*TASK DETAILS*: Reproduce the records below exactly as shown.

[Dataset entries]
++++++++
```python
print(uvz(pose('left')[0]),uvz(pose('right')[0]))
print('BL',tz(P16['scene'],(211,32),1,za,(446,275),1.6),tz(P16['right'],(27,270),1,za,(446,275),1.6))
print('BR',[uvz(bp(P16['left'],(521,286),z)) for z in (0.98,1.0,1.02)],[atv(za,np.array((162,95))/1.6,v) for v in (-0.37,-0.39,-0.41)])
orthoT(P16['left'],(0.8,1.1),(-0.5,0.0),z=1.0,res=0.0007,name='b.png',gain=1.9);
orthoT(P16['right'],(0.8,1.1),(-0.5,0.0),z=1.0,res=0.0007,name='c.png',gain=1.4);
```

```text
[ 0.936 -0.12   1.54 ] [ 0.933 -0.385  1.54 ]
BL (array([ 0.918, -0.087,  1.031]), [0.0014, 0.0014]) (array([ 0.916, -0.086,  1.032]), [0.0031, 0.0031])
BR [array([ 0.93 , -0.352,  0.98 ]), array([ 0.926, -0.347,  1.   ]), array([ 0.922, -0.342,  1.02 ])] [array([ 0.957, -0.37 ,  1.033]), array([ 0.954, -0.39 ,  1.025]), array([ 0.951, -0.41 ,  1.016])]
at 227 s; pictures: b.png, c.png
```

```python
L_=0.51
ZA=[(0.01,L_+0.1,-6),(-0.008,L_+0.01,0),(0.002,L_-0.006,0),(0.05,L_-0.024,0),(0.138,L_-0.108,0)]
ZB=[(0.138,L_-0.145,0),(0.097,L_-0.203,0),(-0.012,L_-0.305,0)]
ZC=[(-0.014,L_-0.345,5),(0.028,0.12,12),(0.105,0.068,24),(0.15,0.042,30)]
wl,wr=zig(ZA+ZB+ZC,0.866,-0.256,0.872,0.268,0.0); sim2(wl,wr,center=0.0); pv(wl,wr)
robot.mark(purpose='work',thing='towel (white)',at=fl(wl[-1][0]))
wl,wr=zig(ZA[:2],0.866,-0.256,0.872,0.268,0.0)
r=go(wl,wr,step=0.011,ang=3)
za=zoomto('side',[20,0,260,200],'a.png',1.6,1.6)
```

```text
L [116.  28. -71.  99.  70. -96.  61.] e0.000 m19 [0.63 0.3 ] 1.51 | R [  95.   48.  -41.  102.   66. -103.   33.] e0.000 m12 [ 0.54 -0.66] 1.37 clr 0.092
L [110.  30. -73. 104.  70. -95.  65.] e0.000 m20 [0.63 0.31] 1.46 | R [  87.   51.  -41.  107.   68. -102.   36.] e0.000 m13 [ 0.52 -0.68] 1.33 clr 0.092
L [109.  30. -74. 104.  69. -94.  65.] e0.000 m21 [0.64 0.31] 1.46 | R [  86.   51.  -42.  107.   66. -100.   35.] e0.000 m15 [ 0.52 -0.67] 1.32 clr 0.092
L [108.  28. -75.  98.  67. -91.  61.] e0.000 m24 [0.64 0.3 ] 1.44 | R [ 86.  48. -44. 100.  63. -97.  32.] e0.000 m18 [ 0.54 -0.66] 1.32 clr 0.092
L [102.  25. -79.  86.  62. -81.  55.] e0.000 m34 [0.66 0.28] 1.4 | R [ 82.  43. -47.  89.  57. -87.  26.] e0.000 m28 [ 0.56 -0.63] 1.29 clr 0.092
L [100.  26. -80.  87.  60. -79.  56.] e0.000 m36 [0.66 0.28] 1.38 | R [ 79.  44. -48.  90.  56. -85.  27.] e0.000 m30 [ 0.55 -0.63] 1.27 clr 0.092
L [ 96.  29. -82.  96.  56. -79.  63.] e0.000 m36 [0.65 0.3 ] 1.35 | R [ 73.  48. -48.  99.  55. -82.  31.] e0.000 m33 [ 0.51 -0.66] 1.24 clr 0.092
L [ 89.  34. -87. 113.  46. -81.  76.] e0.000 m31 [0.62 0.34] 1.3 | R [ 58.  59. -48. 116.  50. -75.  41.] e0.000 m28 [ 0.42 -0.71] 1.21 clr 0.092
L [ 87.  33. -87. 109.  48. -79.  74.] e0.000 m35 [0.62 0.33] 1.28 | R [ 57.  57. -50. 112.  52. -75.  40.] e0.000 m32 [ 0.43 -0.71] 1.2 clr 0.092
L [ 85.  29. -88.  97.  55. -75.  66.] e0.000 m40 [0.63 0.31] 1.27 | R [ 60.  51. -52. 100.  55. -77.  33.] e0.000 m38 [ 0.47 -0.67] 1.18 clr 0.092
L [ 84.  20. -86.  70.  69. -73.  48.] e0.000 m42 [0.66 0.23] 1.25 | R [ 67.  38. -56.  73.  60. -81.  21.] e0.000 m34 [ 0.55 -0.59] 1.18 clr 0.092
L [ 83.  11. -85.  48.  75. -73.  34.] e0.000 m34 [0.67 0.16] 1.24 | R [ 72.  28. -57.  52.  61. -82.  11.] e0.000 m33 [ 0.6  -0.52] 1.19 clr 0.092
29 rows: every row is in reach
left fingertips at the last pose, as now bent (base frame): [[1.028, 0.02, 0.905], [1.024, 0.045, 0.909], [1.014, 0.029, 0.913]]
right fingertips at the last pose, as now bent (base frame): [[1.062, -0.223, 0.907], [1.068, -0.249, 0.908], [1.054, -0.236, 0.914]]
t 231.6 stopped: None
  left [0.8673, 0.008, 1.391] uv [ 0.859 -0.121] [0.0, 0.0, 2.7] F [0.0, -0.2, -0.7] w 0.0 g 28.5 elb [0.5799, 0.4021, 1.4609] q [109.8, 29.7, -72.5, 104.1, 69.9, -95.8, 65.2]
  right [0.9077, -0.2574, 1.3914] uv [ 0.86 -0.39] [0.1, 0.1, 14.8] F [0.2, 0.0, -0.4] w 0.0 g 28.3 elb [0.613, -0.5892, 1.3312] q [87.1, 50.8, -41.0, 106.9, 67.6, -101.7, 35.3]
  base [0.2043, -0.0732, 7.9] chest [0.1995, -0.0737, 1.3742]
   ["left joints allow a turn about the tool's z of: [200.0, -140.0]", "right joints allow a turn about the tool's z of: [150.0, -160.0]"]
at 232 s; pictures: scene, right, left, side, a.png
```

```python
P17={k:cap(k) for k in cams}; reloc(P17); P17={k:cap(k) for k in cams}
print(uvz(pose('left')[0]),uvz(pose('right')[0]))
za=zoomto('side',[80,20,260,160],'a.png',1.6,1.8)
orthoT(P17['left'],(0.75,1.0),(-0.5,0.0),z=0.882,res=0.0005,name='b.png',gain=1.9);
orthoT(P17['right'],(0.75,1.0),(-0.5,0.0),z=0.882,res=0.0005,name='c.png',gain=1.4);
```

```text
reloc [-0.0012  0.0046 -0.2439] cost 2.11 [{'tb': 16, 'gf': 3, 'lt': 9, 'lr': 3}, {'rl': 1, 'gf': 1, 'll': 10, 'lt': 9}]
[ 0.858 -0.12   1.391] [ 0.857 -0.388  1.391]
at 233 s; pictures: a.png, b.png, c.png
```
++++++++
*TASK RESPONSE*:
```python
print(uvz(pose('left')[0]),uvz(pose('right')[0]))
print('BL',tz(P16['scene'],(211,32),1,za,(446,275),1.6),tz(P16['right'],(27,270),1,za,(446,275),1.6))
print('BR',[uvz(bp(P16['left'],(521,286),z)) for z in (0.98,1.0,1.02)],[atv(za,np.array((162,95))/1.6,v) for v in (-0.37,-0.39,-0.41)])
orthoT(P16['left'],(0.8,1.1),(-0.5,0.0),z=1.0,res=0.0007,name='b.png',gain=1.9);
orthoT(P16['right'],(0.8,1.1),(-0.5,0.0),z=1.0,res=0.0007,name='c.png',gain=1.4);
```

```text
[ 0.936 -0.12   1.54 ] [ 0.933 -0.385  1.54 ]
BL (array([ 0.918, -0.087,  1.031]), [0.0014, 0.0014]) (array([ 0.916, -0.086,  1.032]), [0.0031, 0.0031])
BR [array([ 0.93 , -0.352,  0.98 ]), array([ 0.926, -0.347,  1.   ]), array([ 0.922, -0.342,  1.02 ])] [array([ 0.957, -0.37 ,  1.033]), array([ 0.954, -0.39 ,  1.025]), array([ 0.951, -0.41 ,  1.016])]
at 227 s; pictures: b.png, c.png
```

```python
L_=0.51
ZA=[(0.01,L_+0.1,-6),(-0.008,L_+0.01,0),(0.002,L_-0.006,0),(0.05,L_-0.024,0),(0.138,L_-0.108,0)]
ZB=[(0.138,L_-0.145,0),(0.097,L_-0.203,0),(-0.012,L_-0.305,0)]
ZC=[(-0.014,L_-0.345,5),(0.028,0.12,12),(0.105,0.068,24),(0.15,0.042,30)]
wl,wr=zig(ZA+ZB+ZC,0.866,-0.256,0.872,0.268,0.0); sim2(wl,wr,center=0.0); pv(wl,wr)
robot.mark(purpose='work',thing='towel (white)',at=fl(wl[-1][0]))
wl,wr=zig(ZA[:2],0.866,-0.256,0.872,0.268,0.0)
r=go(wl,wr,step=0.011,ang=3)
za=zoomto('side',[20,0,260,200],'a.png',1.6,1.6)
```

```text
L [116.  28. -71.  99.  70. -96.  61.] e0.000 m19 [0.63 0.3 ] 1.51 | R [  95.   48.  -41.  102.   66. -103.   33.] e0.000 m12 [ 0.54 -0.66] 1.37 clr 0.092
L [110.  30. -73. 104.  70. -95.  65.] e0.000 m20 [0.63 0.31] 1.46 | R [  87.   51.  -41.  107.   68. -102.   36.] e0.000 m13 [ 0.52 -0.68] 1.33 clr 0.092
L [109.  30. -74. 104.  69. -94.  65.] e0.000 m21 [0.64 0.31] 1.46 | R [  86.   51.  -42.  107.   66. -100.   35.] e0.000 m15 [ 0.52 -0.67] 1.32 clr 0.092
L [108.  28. -75.  98.  67. -91.  61.] e0.000 m24 [0.64 0.3 ] 1.44 | R [ 86.  48. -44. 100.  63. -97.  32.] e0.000 m18 [ 0.54 -0.66] 1.32 clr 0.092
L [102.  25. -79.  86.  62. -81.  55.] e0.000 m34 [0.66 0.28] 1.4 | R [ 82.  43. -47.  89.  57. -87.  26.] e0.000 m28 [ 0.56 -0.63] 1.29 clr 0.092
L [100.  26. -80.  87.  60. -79.  56.] e0.000 m36 [0.66 0.28] 1.38 | R [ 79.  44. -48.  90.  56. -85.  27.] e0.000 m30 [ 0.55 -0.63] 1.27 clr 0.092
L [ 96.  29. -82.  96.  56. -79.  63.] e0.000 m36 [0.65 0.3 ] 1.35 | R [ 73.  48. -48.  99.  55. -82.  31.] e0.000 m33 [ 0.51 -0.66] 1.24 clr 0.092
L [ 89.  34. -87. 113.  46. -81.  76.] e0.000 m31 [0.62 0.34] 1.3 | R [ 58.  59. -48. 116.  50. -75.  41.] e0.000 m28 [ 0.42 -0.71] 1.21 clr 0.092
L [ 87.  33. -87. 109.  48. -79.  74.] e0.000 m35 [0.62 0.33] 1.28 | R [ 57.  57. -50. 112.  52. -75.  40.] e0.000 m32 [ 0.43 -0.71] 1.2 clr 0.092
L [ 85.  29. -88.  97.  55. -75.  66.] e0.000 m40 [0.63 0.31] 1.27 | R [ 60.  51. -52. 100.  55. -77.  33.] e0.000 m38 [ 0.47 -0.67] 1.18 clr 0.092
L [ 84.  20. -86.  70.  69. -73.  48.] e0.000 m42 [0.66 0.23] 1.25 | R [ 67.  38. -56.  73.  60. -81.  21.] e0.000 m34 [ 0.55 -0.59] 1.18 clr 0.092
L [ 83.  11. -85.  48.  75. -73.  34.] e0.000 m34 [0.67 0.16] 1.24 | R [ 72.  28. -57.  52.  61. -82.  11.] e0.000 m33 [ 0.6  -0.52] 1.19 clr 0.092
29 rows: every row is in reach
left fingertips at the last pose, as now bent (base frame): [[1.028, 0.02, 0.905], [1.024, 0.045, 0.909], [1.014, 0.029, 0.913]]
right fingertips at the last pose, as now bent (base frame): [[1.062, -0.223, 0.907], [1.068, -0.249, 0.908], [1.054, -0.236, 0.914]]
t 231.6 stopped: None
  left [0.8673, 0.008, 1.391] uv [ 0.859 -0.121] [0.0, 0.0, 2.7] F [0.0, -0.2, -0.7] w 0.0 g 28.5 elb [0.5799, 0.4021, 1.4609] q [109.8, 29.7, -72.5, 104.1, 69.9, -95.8, 65.2]
  right [0.9077, -0.2574, 1.3914] uv [ 0.86 -0.39] [0.1, 0.1, 14.8] F [0.2, 0.0, -0.4] w 0.0 g 28.3 elb [0.613, -0.5892, 1.3312] q [87.1, 50.8, -41.0, 106.9, 67.6, -101.7, 35.3]
  base [0.2043, -0.0732, 7.9] chest [0.1995, -0.0737, 1.3742]
   ["left joints allow a turn about the tool's z of: [200.0, -140.0]", "right joints allow a turn about the tool's z of: [150.0, -160.0]"]
at 232 s; pictures: scene, right, left, side, a.png
```

```python
P17={k:cap(k) for k in cams}; reloc(P17); P17={k:cap(k) for k in cams}
print(uvz(pose('left')[0]),uvz(pose('right')[0]))
za=zoomto('side',[80,20,260,160],'a.png',1.6,1.8)
orthoT(P17['left'],(0.75,1.0),(-0.5,0.0),z=0.882,res=0.0005,name='b.png',gain=1.9);
orthoT(P17['right'],(0.75,1.0),(-0.5,0.0),z=0.882,res=0.0005,name='c.png',gain=1.4);
```

```text
reloc [-0.0012  0.0046 -0.2439] cost 2.11 [{'tb': 16, 'gf': 3, 'lt': 9, 'lr': 3}, {'rl': 1, 'gf': 1, 'll': 10, 'lt': 9}]
[ 0.858 -0.12   1.391] [ 0.857 -0.388  1.391]
at 233 s; pictures: a.png, b.png, c.png
```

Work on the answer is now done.